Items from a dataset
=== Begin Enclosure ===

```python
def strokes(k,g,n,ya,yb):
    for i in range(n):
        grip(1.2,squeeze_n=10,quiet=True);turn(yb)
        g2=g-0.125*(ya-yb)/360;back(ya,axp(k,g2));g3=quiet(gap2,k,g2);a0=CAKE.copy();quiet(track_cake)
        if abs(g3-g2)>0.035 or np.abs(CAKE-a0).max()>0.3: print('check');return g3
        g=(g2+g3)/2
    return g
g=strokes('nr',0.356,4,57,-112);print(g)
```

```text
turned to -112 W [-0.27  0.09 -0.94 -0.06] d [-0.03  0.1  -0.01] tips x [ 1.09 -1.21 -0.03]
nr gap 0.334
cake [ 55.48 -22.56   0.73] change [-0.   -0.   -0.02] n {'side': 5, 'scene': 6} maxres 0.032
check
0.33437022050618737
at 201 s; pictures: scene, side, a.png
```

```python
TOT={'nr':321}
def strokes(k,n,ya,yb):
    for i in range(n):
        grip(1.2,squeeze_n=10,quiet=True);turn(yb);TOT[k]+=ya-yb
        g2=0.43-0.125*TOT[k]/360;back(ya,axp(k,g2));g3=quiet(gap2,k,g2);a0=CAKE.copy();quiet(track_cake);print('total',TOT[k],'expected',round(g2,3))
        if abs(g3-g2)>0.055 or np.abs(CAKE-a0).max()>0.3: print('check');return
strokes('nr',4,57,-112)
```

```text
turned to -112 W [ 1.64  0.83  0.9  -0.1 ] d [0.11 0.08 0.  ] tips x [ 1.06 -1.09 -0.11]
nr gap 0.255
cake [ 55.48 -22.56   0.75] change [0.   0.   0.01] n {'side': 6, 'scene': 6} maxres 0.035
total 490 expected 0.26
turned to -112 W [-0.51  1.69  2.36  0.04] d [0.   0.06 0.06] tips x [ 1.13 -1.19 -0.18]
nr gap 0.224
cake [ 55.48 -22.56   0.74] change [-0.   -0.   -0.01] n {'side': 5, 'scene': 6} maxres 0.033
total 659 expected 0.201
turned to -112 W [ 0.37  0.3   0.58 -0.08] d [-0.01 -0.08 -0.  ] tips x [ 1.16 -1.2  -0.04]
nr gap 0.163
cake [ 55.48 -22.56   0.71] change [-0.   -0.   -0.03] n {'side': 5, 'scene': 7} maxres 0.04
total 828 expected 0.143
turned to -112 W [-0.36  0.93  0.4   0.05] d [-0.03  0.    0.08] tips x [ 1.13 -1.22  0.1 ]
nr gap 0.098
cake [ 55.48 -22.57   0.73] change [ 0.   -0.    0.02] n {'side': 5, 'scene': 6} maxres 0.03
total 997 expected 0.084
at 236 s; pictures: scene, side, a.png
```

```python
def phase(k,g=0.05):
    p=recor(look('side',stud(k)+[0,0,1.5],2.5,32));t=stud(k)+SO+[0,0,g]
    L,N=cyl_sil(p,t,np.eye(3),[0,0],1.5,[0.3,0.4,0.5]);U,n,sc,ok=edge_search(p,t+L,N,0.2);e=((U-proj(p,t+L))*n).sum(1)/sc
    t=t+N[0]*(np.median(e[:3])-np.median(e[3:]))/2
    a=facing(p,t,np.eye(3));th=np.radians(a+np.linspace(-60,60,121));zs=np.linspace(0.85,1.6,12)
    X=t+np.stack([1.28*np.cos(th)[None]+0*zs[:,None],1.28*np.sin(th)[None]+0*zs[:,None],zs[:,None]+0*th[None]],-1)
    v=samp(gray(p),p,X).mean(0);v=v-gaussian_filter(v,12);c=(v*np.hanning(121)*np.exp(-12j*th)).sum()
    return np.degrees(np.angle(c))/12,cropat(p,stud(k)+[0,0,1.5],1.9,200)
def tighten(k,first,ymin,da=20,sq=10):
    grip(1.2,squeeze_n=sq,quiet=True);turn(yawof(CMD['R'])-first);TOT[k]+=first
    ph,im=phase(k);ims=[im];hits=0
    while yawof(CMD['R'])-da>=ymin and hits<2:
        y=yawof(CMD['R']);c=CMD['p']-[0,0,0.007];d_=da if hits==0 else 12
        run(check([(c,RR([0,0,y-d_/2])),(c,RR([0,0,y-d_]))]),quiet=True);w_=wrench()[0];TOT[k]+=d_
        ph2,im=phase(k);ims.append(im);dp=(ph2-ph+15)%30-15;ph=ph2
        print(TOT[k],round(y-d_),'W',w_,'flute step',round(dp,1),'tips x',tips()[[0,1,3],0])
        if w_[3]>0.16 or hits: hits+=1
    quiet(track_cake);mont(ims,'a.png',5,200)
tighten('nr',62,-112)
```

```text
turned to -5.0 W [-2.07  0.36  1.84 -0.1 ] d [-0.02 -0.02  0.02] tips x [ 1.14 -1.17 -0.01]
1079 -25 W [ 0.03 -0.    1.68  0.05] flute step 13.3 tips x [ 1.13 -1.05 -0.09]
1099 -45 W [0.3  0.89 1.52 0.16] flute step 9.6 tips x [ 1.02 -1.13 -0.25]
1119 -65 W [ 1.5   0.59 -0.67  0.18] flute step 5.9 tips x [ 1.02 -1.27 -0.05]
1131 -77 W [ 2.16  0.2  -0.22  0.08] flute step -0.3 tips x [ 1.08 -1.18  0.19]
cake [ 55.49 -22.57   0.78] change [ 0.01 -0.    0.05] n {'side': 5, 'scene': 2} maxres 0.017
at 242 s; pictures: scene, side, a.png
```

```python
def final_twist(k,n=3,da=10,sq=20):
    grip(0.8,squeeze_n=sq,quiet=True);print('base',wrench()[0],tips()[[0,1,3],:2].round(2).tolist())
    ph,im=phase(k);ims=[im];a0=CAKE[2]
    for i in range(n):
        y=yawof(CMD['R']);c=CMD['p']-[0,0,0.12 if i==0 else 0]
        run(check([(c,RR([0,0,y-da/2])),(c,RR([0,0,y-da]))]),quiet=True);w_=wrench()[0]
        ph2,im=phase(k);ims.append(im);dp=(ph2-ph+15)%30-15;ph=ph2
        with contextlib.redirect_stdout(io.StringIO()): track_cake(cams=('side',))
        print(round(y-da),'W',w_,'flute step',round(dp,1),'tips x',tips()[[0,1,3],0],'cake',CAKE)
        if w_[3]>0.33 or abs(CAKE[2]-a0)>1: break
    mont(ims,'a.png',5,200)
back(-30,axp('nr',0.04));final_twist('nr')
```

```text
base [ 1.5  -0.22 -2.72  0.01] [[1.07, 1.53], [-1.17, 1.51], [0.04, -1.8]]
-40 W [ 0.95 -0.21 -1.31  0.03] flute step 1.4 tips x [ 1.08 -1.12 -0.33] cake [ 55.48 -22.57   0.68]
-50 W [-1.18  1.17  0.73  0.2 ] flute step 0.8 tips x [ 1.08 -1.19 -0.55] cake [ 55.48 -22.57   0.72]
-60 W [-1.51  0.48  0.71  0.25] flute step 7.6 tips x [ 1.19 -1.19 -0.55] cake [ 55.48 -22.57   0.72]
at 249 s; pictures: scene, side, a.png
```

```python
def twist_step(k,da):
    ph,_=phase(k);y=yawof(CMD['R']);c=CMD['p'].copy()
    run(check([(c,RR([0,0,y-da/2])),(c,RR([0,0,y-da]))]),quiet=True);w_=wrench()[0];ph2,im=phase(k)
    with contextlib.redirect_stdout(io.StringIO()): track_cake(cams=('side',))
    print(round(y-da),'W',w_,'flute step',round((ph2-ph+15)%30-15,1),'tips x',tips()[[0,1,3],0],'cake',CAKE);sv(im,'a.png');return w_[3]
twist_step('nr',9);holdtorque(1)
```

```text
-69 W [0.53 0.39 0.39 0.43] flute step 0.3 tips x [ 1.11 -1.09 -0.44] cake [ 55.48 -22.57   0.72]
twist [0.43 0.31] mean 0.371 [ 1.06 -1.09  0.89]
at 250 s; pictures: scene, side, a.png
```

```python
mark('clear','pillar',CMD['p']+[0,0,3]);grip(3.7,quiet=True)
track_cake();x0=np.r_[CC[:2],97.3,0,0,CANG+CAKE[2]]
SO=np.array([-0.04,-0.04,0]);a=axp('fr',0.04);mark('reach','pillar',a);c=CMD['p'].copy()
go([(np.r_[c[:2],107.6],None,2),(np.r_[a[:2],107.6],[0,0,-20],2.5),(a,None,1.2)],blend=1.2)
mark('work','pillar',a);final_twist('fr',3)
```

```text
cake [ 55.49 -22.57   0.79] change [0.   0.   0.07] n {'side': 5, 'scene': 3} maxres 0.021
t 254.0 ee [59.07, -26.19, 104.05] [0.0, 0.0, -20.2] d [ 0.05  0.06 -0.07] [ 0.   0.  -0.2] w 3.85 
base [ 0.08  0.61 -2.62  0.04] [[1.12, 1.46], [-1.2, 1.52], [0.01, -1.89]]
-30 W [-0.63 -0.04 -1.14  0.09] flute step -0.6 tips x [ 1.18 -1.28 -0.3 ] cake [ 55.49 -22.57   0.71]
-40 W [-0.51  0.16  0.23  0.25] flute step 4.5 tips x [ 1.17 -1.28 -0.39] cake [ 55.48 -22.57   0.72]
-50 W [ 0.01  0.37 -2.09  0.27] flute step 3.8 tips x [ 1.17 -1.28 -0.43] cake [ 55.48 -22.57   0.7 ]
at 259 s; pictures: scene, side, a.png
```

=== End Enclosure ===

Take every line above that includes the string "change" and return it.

cake [ 55.48 -22.56   0.73] change [-0.   -0.   -0.02] n {'side': 5, 'scene': 6} maxres 0.032
cake [ 55.48 -22.56   0.75] change [0.   0.   0.01] n {'side': 6, 'scene': 6} maxres 0.035
cake [ 55.48 -22.56   0.74] change [-0.   -0.   -0.01] n {'side': 5, 'scene': 6} maxres 0.033
cake [ 55.48 -22.56   0.71] change [-0.   -0.   -0.03] n {'side': 5, 'scene': 7} maxres 0.04
cake [ 55.48 -22.57   0.73] change [ 0.   -0.    0.02] n {'side': 5, 'scene': 6} maxres 0.03
cake [ 55.49 -22.57   0.78] change [ 0.01 -0.    0.05] n {'side': 5, 'scene': 2} maxres 0.017
cake [ 55.49 -22.57   0.79] change [0.   0.   0.07] n {'side': 5, 'scene': 3} maxres 0.021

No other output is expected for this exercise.